Did I set fire to the school? Did you find a stockpile of matches and petrol
in my bedroom? Was I unnaturally drawn to firemen?”
“You did get your Camping
Badge when you were in the Boy Scouts. I think that to get the badge you had
to make a fire by rubbing two sticks of wood together. Although . . .”
This was it! She was finally going to reveal the terrible, evil deed of my childhood
that would give me the key to unlock the padlock on the door through which serial
killers entered a world of pain and blood. Yep, this would make me a proper
serial killer. “What, Mum?”
“Well, now you come to mention it,
I do remember your Scout Leader telling me there was a nasty scene
the day you took your Badge.”
“What was it, mother? Did I threaten my little pals with a burning branch?
Did I douse all the tents with my secret stash of petrol? Did I tell everyone
they were going to burn in the fires of Hell, and that I was the Devil’s
satanic Zippo.”
“No, dear. You nearly failed that badge because you were afraid of the
fire and wanted to come home to Mummy.”
I put the phone down. It was pretty obvious that the evil she-devil who called
herself my mother was keeping something from me. I had no doubts that my background
fully qualified me as first-class serial killer material. And if anyone ever
asked me for my qualifications, well, I could just make up some shit.

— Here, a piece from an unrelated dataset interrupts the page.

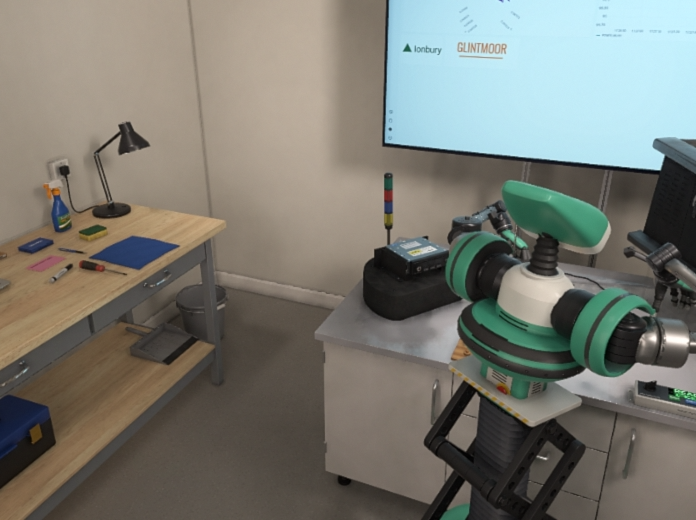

I was nearly there. I just needed to work
on a signature. A poem written in my victims’ blood left behind at the
scene of each of my heinous crimes? Or orchid petals scattered around the freshly
slaughtered body? Could I see myself carving the words of a Barry Manilow song
on a pale, still chest—with a corkscrew? Did I even know the
words to a Barry Manilow song? Or would that be too cruel, in any case?
I looked down at the hand on the table in front of me. I picked it up by the
thumb, dropped it into the ice-filled picnic box, and forced the lid shut. How
much more of a signature did I need?